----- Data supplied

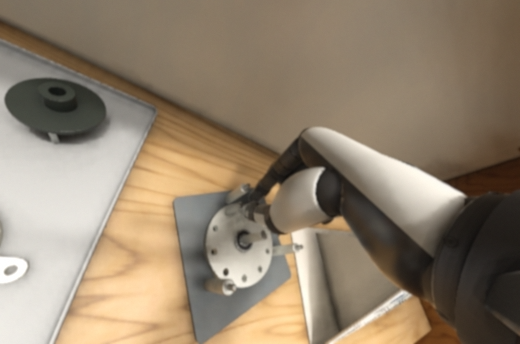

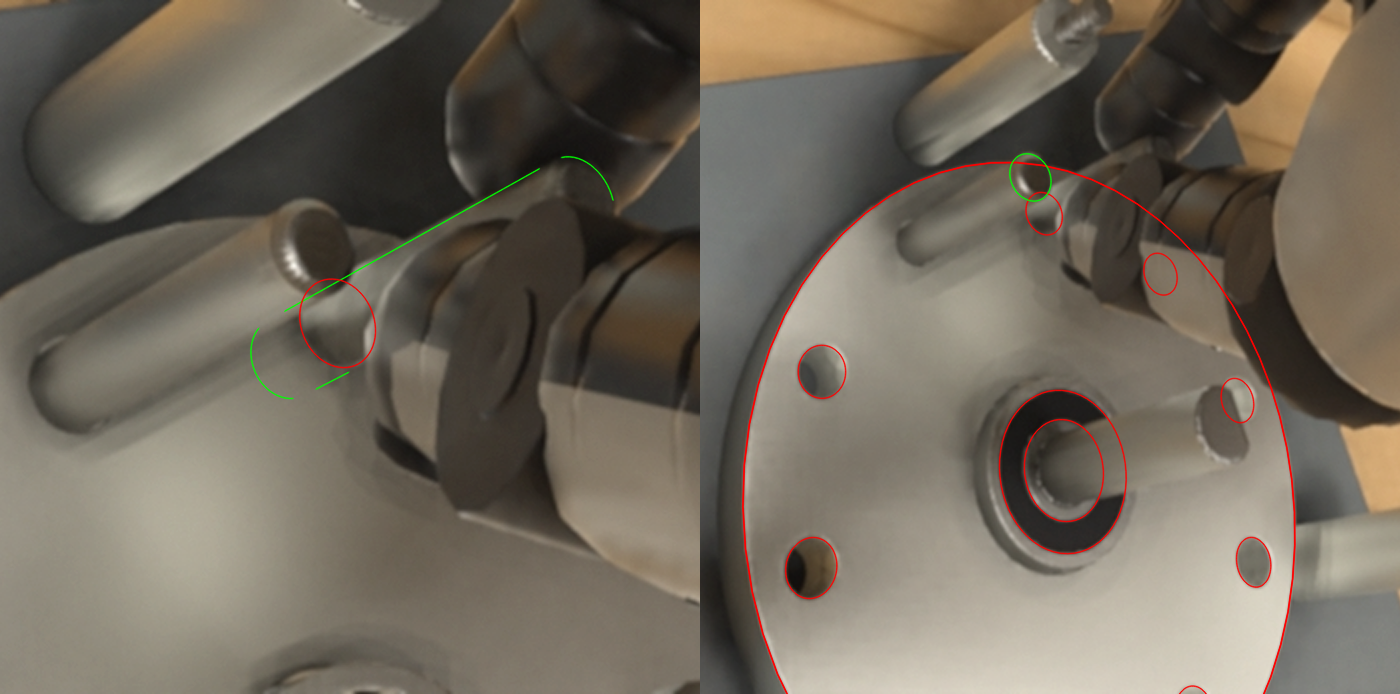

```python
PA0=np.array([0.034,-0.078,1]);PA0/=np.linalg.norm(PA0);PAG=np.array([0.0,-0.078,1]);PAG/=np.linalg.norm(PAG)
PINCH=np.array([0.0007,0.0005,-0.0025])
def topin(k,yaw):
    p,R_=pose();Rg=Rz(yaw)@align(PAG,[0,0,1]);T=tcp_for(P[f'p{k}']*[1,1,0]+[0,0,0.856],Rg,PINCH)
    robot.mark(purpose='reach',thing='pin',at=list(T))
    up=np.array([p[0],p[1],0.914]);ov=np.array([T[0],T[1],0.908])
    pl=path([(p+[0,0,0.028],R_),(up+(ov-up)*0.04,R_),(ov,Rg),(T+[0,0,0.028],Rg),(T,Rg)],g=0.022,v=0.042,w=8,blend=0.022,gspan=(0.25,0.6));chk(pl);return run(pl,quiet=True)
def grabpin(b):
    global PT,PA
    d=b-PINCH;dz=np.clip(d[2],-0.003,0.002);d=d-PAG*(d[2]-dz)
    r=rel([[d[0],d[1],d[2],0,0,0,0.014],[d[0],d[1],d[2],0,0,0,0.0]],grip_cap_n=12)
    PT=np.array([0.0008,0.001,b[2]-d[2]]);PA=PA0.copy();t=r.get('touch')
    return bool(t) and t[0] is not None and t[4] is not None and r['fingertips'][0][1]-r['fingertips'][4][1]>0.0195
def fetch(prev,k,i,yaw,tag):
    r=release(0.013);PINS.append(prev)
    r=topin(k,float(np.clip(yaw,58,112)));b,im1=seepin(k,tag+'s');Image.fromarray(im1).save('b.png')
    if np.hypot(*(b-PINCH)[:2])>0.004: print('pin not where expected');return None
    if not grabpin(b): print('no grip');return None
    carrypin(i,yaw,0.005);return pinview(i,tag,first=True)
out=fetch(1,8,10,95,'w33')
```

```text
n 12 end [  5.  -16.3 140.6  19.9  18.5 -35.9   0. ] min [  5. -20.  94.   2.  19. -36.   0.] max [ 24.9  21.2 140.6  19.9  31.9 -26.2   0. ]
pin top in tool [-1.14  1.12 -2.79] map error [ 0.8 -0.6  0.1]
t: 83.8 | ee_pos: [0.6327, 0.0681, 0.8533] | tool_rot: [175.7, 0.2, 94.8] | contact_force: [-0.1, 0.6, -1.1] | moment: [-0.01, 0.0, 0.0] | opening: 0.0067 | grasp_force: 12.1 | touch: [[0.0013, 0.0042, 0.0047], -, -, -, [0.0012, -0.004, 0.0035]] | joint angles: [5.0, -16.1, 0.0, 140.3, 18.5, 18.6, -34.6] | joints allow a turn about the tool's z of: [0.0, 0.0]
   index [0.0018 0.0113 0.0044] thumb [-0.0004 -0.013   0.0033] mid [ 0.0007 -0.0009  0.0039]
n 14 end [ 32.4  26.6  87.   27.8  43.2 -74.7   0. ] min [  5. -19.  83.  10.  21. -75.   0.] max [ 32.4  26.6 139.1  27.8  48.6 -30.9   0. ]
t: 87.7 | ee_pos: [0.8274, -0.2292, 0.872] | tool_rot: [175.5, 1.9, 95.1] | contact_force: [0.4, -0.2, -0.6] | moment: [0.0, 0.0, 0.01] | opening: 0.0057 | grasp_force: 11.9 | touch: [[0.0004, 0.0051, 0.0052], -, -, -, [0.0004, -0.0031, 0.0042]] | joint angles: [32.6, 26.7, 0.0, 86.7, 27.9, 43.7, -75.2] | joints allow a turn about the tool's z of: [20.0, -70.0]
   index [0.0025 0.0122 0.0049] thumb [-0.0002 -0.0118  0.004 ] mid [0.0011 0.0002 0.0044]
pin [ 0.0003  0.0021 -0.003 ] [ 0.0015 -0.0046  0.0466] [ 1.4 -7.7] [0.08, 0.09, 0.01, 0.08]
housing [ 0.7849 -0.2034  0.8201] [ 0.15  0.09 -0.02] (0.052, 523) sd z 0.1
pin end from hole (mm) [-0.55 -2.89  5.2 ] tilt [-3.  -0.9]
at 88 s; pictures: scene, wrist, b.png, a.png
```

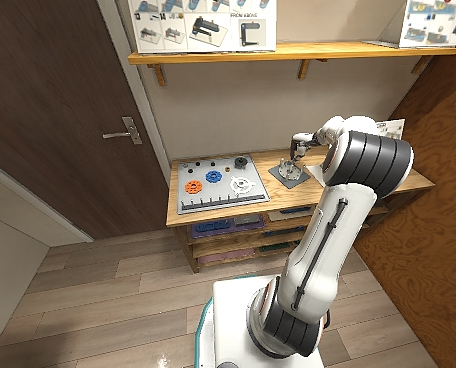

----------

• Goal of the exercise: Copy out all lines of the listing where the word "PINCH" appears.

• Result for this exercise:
PINCH=np.array([0.0007,0.0005,-0.0025])
    p,R_=pose();Rg=Rz(yaw)@align(PAG,[0,0,1]);T=tcp_for(P[f'p{k}']*[1,1,0]+[0,0,0.856],Rg,PINCH)
    d=b-PINCH;dz=np.clip(d[2],-0.003,0.002);d=d-PAG*(d[2]-dz)
    if np.hypot(*(b-PINCH)[:2])>0.004: print('pin not where expected');return None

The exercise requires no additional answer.